James Madison’s Montpelier: Connecting the Past to the Present

by Kristi Mukk

Kristi Mukk is a rising senior from Mililani, Hawaii. She is majoring in Rhetoric and Communications and minoring in English. She is a dancer and communications director for Ngoma African Dance Company. This is her first time working for the Race & Racism Project as a Summer Fellow, and she is excited to continue her work in the course Digital Memory & the Archive in Fall 2018.

The Mere Distinction of Colour exhibit at James Madison’s Montpelier opened to the public on June 5, 2017 and is located in the cellars under the mansion. The exhibit invites visitors to confront the great American paradox of the reality of slavery in a country that values liberty and freedom. Enslaved people played a large role in the lives of James and Dolley Madison. James Madison grew up around enslaved people working on the Montpelier plantation, and they were part of his birthright when his father passed away. Dolley Madison utilized the skills of the enslaved people to uphold her social status. James Madison served as president of the American Colonization Society, a group which sought to send free blacks to Africa as an alternative to emancipation in the United States. At the time of James Madison’s death, there were about 120 enslaved people at Montpelier. After his death, the enslaved people were not freed, but sold by Dolley Madison due to her financial situation.

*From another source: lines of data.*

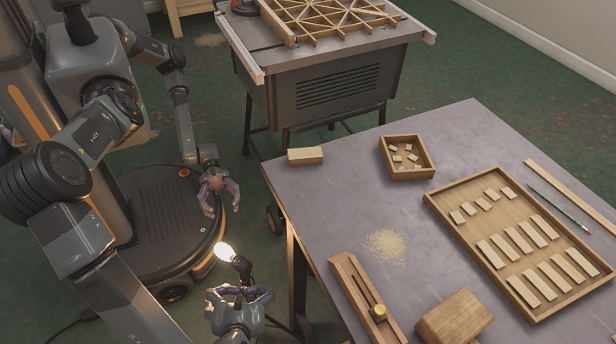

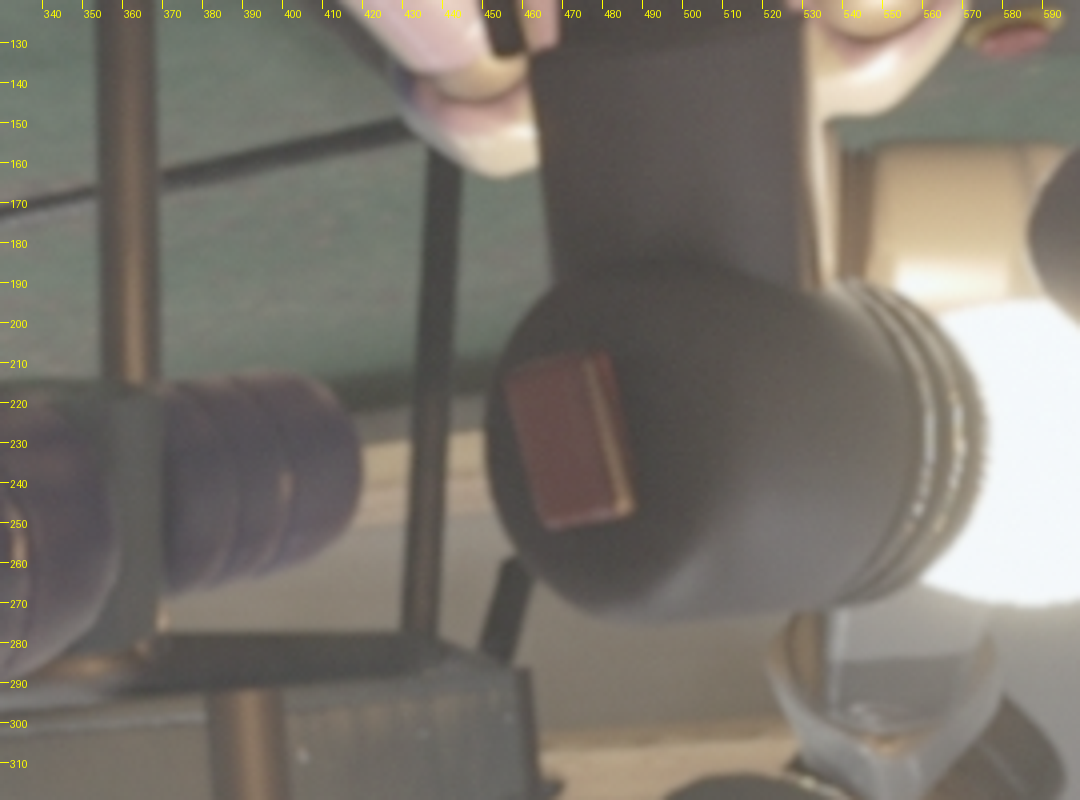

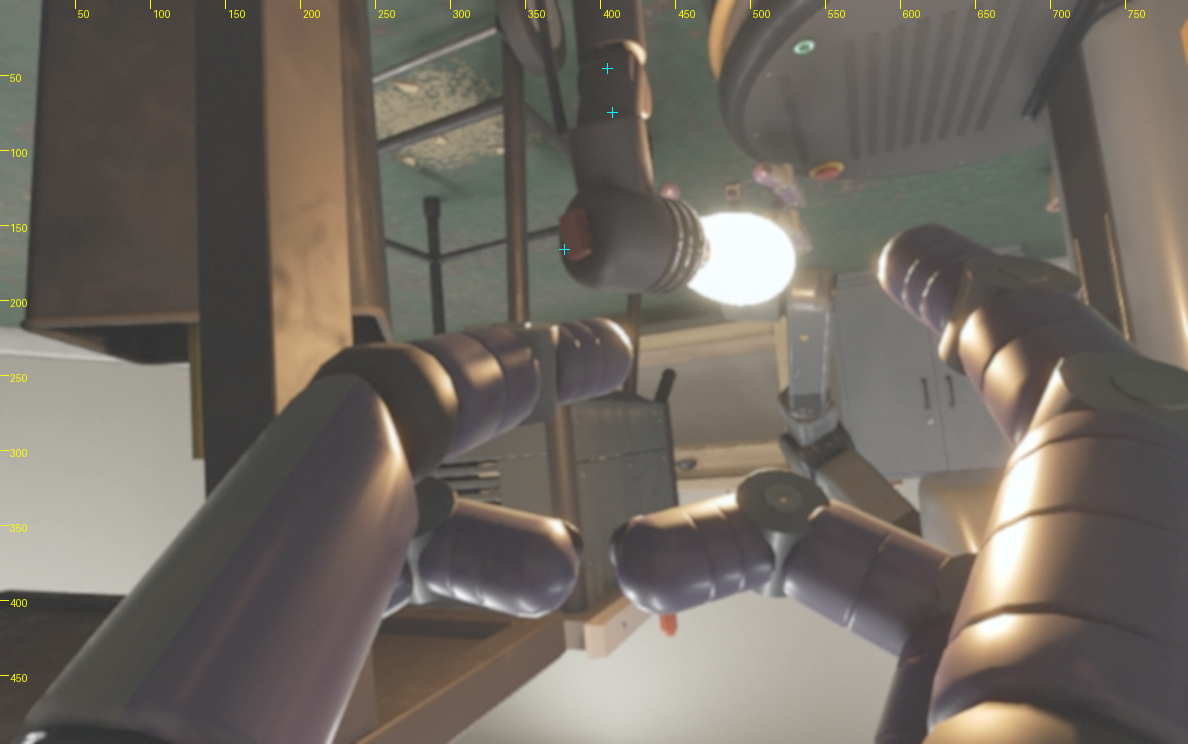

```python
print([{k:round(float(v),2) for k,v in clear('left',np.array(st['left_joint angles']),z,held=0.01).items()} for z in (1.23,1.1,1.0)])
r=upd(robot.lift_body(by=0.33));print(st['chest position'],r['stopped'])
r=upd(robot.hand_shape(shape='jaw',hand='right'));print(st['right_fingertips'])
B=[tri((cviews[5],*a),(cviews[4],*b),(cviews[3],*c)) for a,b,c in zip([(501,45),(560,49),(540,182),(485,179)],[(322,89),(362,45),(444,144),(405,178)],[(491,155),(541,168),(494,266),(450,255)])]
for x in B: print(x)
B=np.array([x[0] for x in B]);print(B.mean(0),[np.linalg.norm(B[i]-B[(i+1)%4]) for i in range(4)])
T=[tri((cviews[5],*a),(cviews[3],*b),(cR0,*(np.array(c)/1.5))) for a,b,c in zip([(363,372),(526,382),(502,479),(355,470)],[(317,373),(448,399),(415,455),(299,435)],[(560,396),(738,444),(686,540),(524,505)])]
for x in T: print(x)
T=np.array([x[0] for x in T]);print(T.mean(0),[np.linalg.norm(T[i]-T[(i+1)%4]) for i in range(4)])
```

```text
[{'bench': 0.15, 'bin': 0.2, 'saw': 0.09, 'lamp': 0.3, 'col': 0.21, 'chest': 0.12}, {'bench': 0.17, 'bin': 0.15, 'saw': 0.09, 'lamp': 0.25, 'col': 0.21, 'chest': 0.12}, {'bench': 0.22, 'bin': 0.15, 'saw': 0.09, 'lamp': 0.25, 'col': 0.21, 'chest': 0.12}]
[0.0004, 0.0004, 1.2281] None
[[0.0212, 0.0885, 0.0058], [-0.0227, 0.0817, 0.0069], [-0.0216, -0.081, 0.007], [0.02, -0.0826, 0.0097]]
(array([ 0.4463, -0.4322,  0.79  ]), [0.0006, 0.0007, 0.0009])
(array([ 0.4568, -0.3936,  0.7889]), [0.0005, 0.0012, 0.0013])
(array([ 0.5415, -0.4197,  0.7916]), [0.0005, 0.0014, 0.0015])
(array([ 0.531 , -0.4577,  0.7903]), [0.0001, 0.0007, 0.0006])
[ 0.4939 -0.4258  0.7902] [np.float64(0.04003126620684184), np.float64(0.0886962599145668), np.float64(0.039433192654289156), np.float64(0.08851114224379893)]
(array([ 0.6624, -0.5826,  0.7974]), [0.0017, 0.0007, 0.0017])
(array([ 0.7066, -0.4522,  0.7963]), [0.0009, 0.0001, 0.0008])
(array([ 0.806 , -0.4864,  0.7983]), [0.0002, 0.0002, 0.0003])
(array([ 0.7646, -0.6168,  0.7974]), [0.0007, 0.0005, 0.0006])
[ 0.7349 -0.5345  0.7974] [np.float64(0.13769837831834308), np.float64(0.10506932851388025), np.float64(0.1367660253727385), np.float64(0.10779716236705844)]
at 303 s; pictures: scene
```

The Mere Distinction of Colour exhibit is divided into two parts. The first part describes the significant economic impact of slavery on the American economy and provides context of the opinions and debates of various people of the time about the institution of slavery. Madison considered slavery “a sad blot on our free Country,” and although he did not believe in inferiority based on the color of your skin, he believed that white prejudice would prevent blacks and whites from coexisting peacefully. The exhibit also confronts the very legacy of James Madison, the Father of the Constitution, by displaying the way that the Three-Fifths Compromise and Fugitive Slave Acts protected the institution of slavery. Rather than thinking of slavery as history that is disconnected from the present, visitors are forced to grapple with difficult questions about how the legacy of slavery affects current events and conversations of race, human rights, and how difficult history is often ignored. A multi-screen video connects the legacy of slavery to the present day crisis of police brutality, poverty in black communities, and mass incarceration. Although some visitors may feel uneasy about confronting the difficult history of slavery, sometimes it is necessary to “re-break the bone in order for it to heal correctly,” as a video in the exhibit stated.

The second part of the exhibit focuses more on the descendants of the enslaved people and gives voices, names, and faces to those who were enslaved at Montpelier. According to Terry Brock, senior research archaeologist at Montpelier, the effort to tell the stories of the enslaved people and to reach out to the descendant community was a bottom-up effort from the archaeologists that were finding artifacts of the enslaved people at Montpelier. These artifacts are used in the exhibit to debunk myths about slavery and give visitors a glimpse into the daily lives of enslaved people at Montpelier. The exhibit confronts the notion of “person or property” and tells of the resilience, strength, and humanity of the enslaved. Visitors are confronted with the realities of life as an enslaved person who can be separated from your family at any time.  A video in the exhibit tells the story of Ellen Stewart, an enslaved person whose family was divided after her family members were sold away from Montpelier by Dolley Madison.

 

Montpelier has done an exemplary job at presenting the difficult history of slavery and the relationship of Founding Father James Madison to the institution of slavery. Combining archaeology, oral histories, technology, art, and historical fact in this interactive exhibit causes visitors to navigate questions of the connection between the legacy of slavery in the past to the present-day injustices against black people. A denial of the institution of slavery is itself a form of racism as it denies the acknowledgement of the injustices against the enslaved people and the feelings of their descendants. Montpelier’s efforts to involve the descendant community in the creation of this exhibit and the telling of the stories of their ancestors is something that other historical sites should emulate as well. Montpelier also offers archaeological digs that the general public can get involved in so that they can have a hands-on experience with artifacts. The archaeologist-activists of Montpelier have succeeded at telling a more inclusive history—a more complete history of Montpelier that includes the voices of the enslaved people and not just the privileged. By involving both the descendent community and the general public in the creation of public memory, they have expanded public consciousness about the past and connected it to the present. An acknowledgement of the horrific legacy of slavery is necessary for America to heal and become a more just and equitable place for all in the future.